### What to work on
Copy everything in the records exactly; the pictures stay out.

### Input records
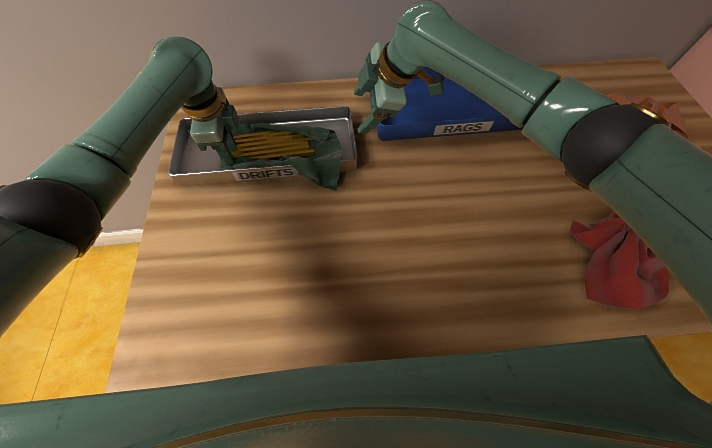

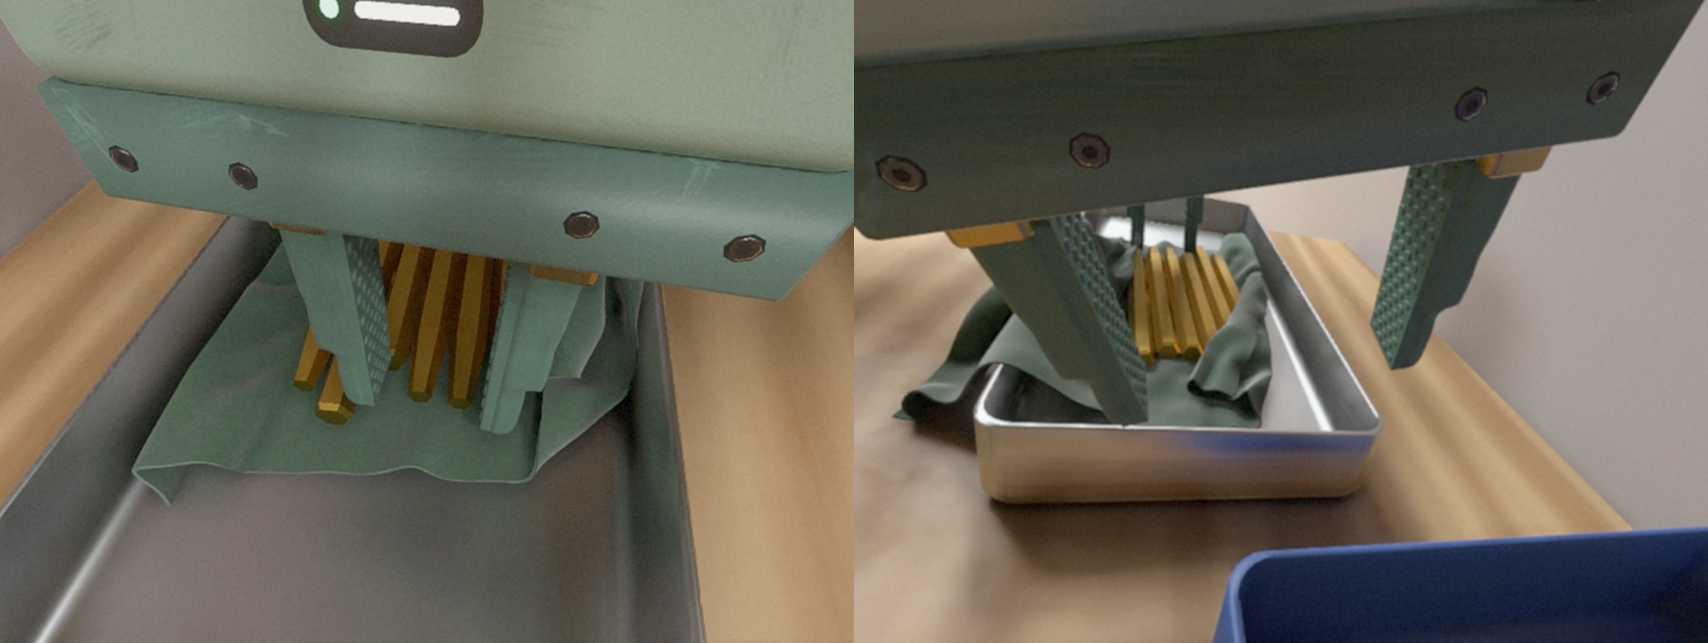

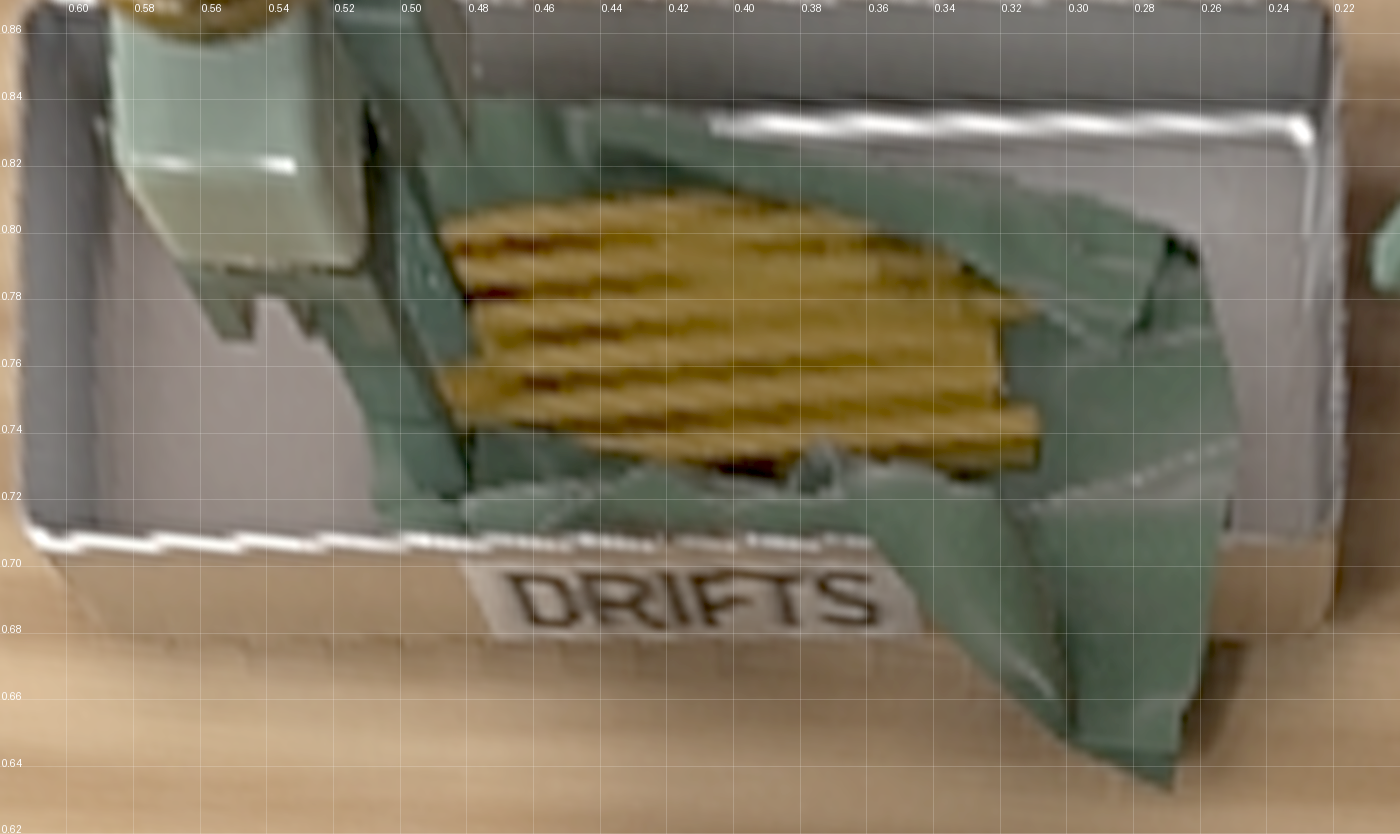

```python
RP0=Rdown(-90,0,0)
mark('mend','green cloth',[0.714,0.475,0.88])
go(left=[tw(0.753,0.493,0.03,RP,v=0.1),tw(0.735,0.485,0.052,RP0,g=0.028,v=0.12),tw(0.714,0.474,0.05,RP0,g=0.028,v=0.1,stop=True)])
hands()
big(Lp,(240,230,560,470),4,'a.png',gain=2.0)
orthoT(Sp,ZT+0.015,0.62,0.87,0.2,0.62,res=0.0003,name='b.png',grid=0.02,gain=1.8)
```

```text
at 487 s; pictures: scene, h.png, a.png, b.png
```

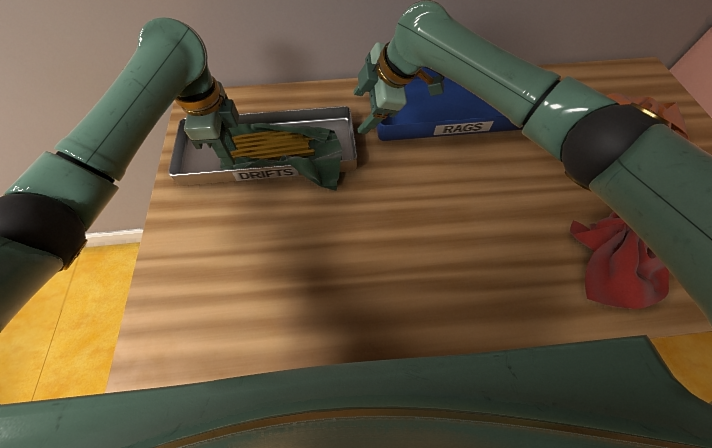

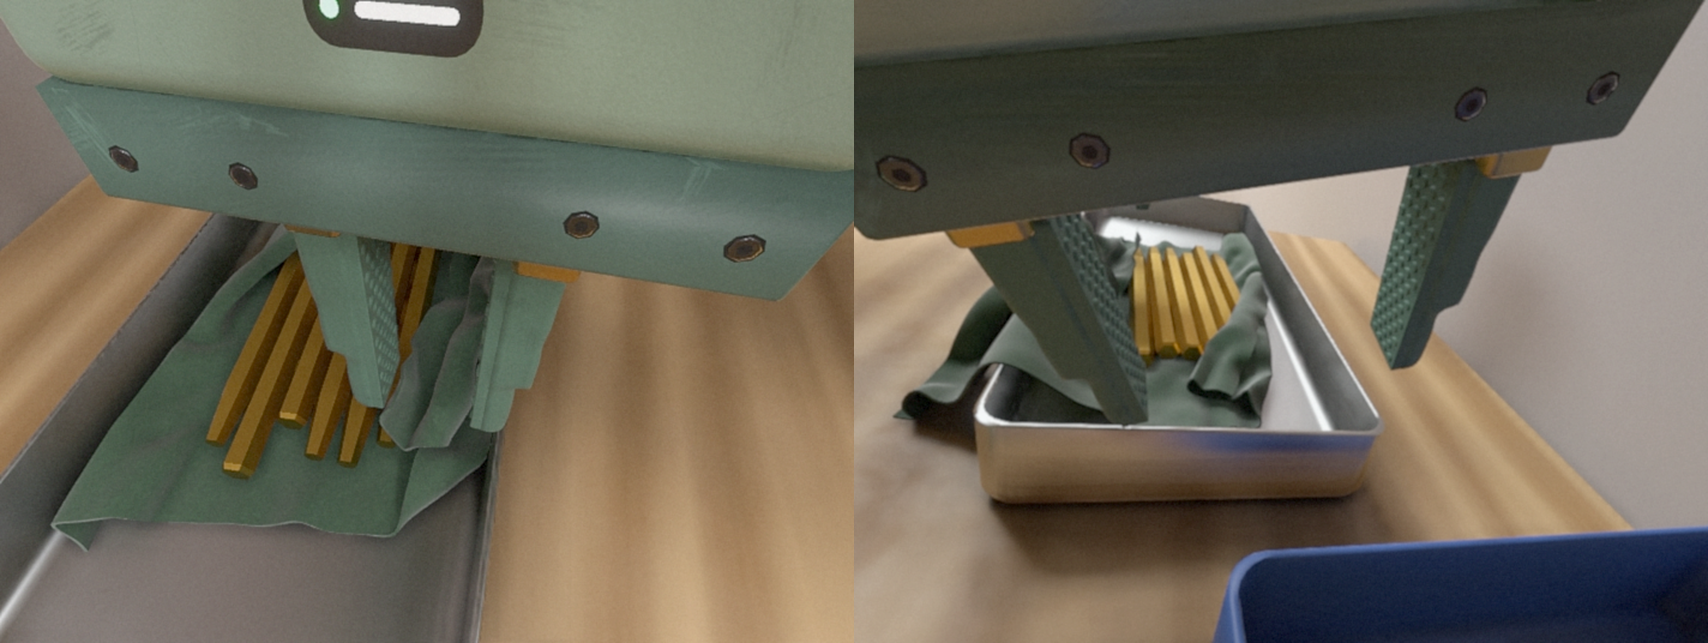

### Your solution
```python
RP0=Rdown(-90,0,0)
mark('mend','green cloth',[0.714,0.475,0.88])
go(left=[tw(0.753,0.493,0.03,RP,v=0.1),tw(0.735,0.485,0.052,RP0,g=0.028,v=0.12),tw(0.714,0.474,0.05,RP0,g=0.028,v=0.1,stop=True)])
hands()
big(Lp,(240,230,560,470),4,'a.png',gain=2.0)
orthoT(Sp,ZT+0.015,0.62,0.87,0.2,0.62,res=0.0003,name='b.png',grid=0.02,gain=1.8)
```

```text
at 487 s; pictures: scene, h.png, a.png, b.png
```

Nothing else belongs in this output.